Beograd (9)
An den Mülltonnen sah ich manchmal Menschen, denen
die Bitterkeit sehr harte Konturen ins Gesicht geschnitten hat. Der feine Staub kommt auch
in die Höhe. Legt sich auf dem Balkon ab. Einmal sah ich ein kleines Kind von einem
gegenüber liegenden Balkon heftig winken. Und wußte nicht, ob ich mich gemeint fühlen
sollte. Die Klimaanlagen markieren die Gehsteige mit Kondenswasser-Lacken quer durch die
Stadt. Zemun war ursprünglich ein
eigener Ort und ist eingemeindet worden. Was meint denn eigentlich
"postkommunistisch"? Wir sind andauernd post-irgendwas. Es ist doch sehr wenig
aufschlußreich, wenn man seine Identität an dem deutlich machen möchte, was man einmal
war, was man nicht mehr ist.
Auf der anderen Seite tauchen die merkwürdigen
Gefolgsleute einer "Geister-Nostalgie" auf. Bei mir zuhause. Da gibt es ein
wachsendes Faible für Ikonen und Versatzstücke jenes Kommunismus, den wir gar nicht
erlebt haben. Obwohl oder gerade weil es in meiner Kindheit ganz üblich war, das
Slawische notorisch abzuwerten. Die Sprache habe einen häßlichen Klang, die Kultur sei
vernachlässigbar, die Politik ohnehin verwerflich ... und es bleibt ganz erstaunlich,
daß zwar unsere Leute, Österreicher und Deutsche, als Gesandte der Nazi-Barbaren auf dem
Balkan furchtbar gewütet haben, daß aber bis heute bei uns Assoziationen der Slawen als
Partisanen als "Feinde des Abendlandes" gepflegt werden.

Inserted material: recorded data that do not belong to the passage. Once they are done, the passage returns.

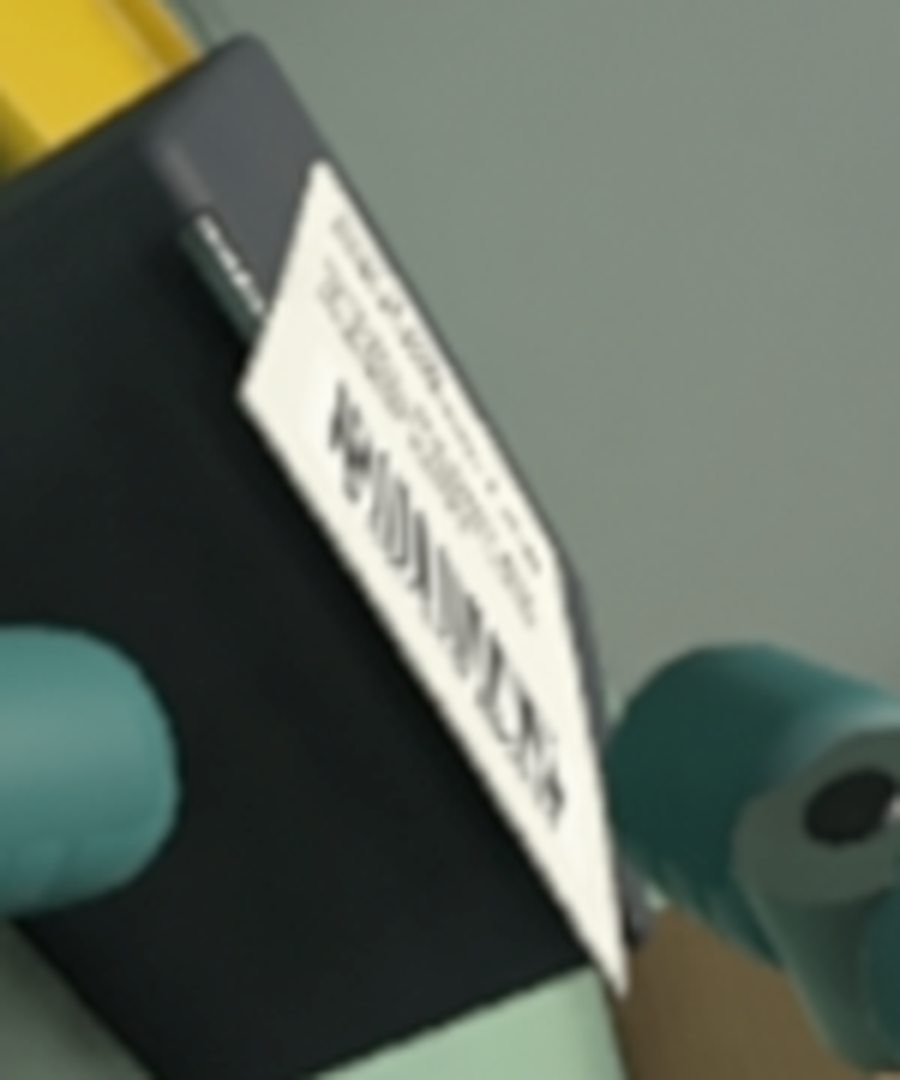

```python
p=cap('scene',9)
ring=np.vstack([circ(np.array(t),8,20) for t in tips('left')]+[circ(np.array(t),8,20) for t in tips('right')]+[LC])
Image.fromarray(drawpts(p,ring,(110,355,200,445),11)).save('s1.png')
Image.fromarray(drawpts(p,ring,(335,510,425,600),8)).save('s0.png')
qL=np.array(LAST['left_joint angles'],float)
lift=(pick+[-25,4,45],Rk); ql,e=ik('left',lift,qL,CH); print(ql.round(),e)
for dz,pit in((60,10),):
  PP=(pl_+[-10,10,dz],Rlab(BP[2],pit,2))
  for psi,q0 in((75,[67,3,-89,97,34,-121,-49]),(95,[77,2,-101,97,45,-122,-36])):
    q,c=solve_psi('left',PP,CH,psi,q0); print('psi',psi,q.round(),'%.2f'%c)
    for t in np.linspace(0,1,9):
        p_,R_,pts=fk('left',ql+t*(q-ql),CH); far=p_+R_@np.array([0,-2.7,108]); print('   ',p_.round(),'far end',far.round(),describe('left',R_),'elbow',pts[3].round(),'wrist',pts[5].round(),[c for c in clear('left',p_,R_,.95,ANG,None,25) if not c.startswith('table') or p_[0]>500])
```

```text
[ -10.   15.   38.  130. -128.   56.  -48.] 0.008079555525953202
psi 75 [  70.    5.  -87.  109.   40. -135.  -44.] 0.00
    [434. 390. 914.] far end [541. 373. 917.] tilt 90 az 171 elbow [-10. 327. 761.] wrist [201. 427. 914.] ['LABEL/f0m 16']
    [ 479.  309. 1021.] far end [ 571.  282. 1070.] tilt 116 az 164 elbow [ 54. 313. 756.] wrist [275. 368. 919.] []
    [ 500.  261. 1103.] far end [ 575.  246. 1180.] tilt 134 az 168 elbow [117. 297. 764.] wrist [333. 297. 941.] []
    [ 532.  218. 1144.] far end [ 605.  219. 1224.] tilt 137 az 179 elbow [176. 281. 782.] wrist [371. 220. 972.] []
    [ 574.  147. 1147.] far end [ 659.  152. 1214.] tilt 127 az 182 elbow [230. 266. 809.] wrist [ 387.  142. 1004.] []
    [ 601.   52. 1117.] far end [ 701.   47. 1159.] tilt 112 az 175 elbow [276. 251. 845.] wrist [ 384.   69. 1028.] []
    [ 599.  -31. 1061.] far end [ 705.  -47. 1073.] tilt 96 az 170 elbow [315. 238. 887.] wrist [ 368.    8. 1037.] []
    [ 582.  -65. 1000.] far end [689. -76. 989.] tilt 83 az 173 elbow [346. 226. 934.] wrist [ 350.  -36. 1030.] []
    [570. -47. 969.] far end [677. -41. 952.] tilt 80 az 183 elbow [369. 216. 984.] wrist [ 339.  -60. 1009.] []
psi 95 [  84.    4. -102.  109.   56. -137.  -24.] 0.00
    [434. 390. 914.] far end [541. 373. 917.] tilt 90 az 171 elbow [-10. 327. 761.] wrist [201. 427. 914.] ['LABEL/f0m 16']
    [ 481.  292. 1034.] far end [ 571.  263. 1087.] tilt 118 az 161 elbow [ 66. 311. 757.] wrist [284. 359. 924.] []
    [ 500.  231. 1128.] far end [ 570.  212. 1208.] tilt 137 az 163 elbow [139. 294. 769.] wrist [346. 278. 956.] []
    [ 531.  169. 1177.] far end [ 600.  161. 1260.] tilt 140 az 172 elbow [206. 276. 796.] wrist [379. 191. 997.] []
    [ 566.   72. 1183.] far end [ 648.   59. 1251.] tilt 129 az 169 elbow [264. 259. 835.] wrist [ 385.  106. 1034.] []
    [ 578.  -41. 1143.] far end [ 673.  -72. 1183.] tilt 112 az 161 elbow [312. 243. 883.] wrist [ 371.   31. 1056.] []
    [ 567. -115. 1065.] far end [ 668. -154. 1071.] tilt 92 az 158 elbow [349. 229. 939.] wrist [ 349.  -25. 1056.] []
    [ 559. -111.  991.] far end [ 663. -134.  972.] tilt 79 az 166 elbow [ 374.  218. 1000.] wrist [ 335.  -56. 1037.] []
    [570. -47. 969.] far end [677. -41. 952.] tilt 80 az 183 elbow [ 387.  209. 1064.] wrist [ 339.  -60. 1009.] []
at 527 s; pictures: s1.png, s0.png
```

Ganz aussichtslos, daß gelegentlich ein Slawe daran
erinnern mag, wer denn hauptsächlich an den brisanten Schnittstellen das Abendland gegen
die Osmanen abgegrenzt hat. Obwohl das "Prinz Eugen-Lied" noch daran erinnert,
daß die "Festung Belgerad" genau diese Demarkationslinie kenntlich gemacht hat.
Und so begabt der Savoyer als Feldherr gewesen sein mag, das Heer der Habsburger war
notorisch schlecht ausgerüstet, in veraltetem Zustand; woran sich eigentlich bis zum
Ersten Weltkrieg nichts geändert hat. Die Habsburger verstanden sich eben besser aufs
Heiraten.
Und ich höre, daß sei im Selbstbewußtsein Serbiens noch
heute ein gewichtiger Punkt. Die nationalistisch aufgeladene Erinnerung an die Schlacht
auf dem Kosovo Polje, wo man von den Osmanen vernichtend geschlagen worden war, wird als
eine frühe "Verteidigung des Abendlandes" verstanden.